Così il sindaco di Napoli, Luigi de Magistris, rispetto al divieto di vendita di alcolici da asporto dopo le 22, misura contenuta nell’ultima ordinanza varata dal presidente della Regione Campania.

”I virologi ci dicono che al chiuso è più pericoloso rispetto che stare in spazi aperti, eppure De Luca all’aperto non ci fa stare”. ”Chiediamo al presidente un po’ più di serietà e di concretezza. I cittadini – ha aggiunto – hanno bisogno di risposte oltre che di ordinanze che possono essere in alcuni casi criticabili, in alcuni condivisibili e in altri parzialmente condivisibili”.
«È venuto il momento in cui il presidente De Luca metta in campo un’operazione verità. Non è più il tempo di commentare vecchie ordinanze riproposte. Siamo sempre dietro a proclami.
Ad annunci allarmistici o a ordinanze che si revocano e si rimettono e ogni volta si scarica la responsabilità esclusivamente sui cittadini, sulle attività economiche produttive e commerciali».
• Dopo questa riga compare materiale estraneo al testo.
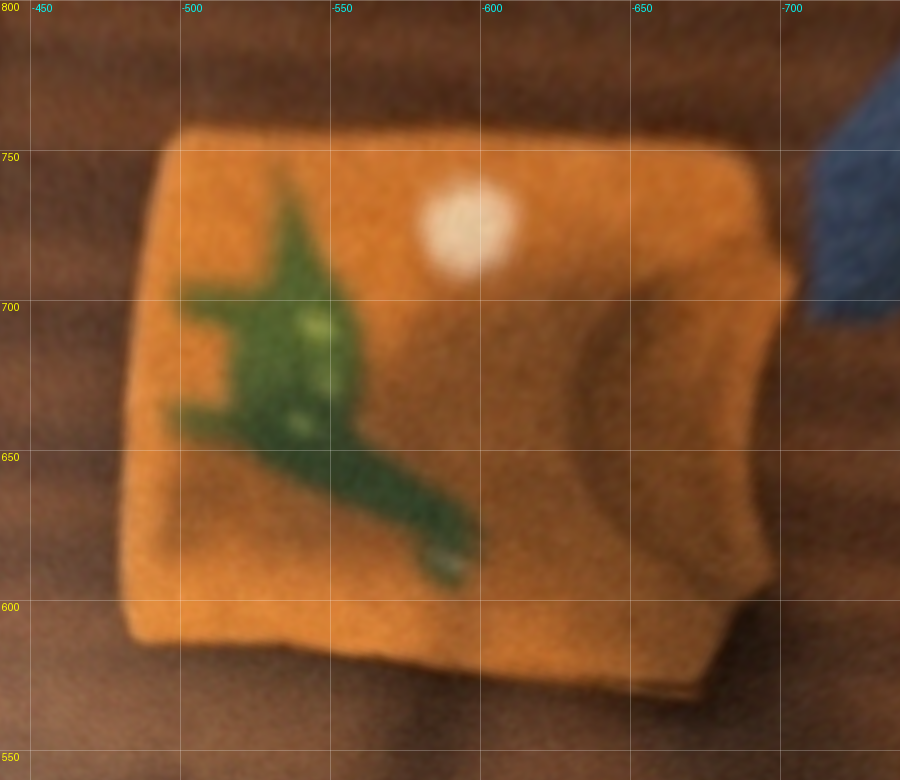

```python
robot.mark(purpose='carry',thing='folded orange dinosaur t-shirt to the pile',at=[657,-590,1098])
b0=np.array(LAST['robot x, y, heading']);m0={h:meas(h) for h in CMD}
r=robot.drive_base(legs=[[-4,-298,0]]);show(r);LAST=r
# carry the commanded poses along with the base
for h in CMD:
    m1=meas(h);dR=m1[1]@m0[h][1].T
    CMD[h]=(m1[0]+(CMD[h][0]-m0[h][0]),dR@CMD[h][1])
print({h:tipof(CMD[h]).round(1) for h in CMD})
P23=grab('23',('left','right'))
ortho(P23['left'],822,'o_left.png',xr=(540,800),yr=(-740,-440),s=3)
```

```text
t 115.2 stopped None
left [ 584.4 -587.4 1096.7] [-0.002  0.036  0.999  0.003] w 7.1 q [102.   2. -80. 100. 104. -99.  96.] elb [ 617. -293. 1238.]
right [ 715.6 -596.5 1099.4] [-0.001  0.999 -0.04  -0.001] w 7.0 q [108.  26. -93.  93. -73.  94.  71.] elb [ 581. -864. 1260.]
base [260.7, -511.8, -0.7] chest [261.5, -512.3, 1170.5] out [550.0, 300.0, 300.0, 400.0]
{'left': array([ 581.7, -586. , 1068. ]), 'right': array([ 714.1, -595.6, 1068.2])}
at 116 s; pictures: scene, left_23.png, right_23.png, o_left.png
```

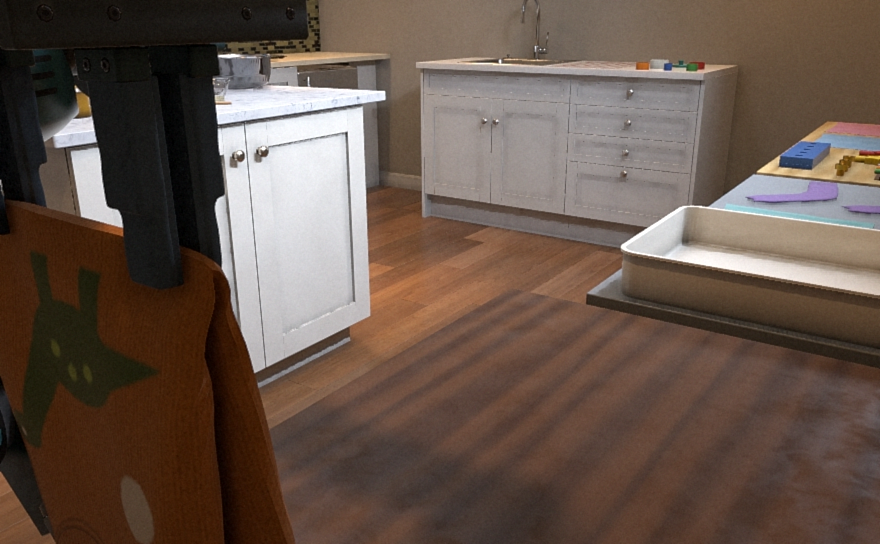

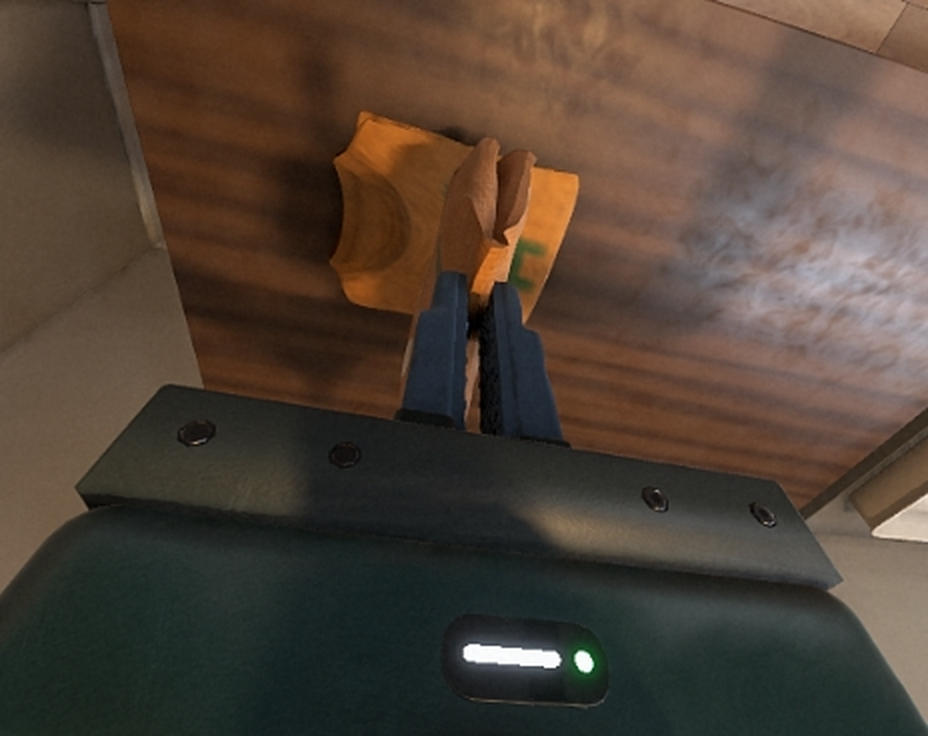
Prova a far dimenticare i mali di Napoli, con il caos totale del traffico conseguente alla chiusura della galleria Vittoria per la mancata manutenzione, ormai da un decennio, da parte del Comune, attaccando il presidente della Regione sui contagi da Covid.

Lo stop alla movida con il divieto di vendere alcolici da asporto dopo le 22 e il limite di venti persone alle feste “è la penultima decisione prima di chiudere tutto”.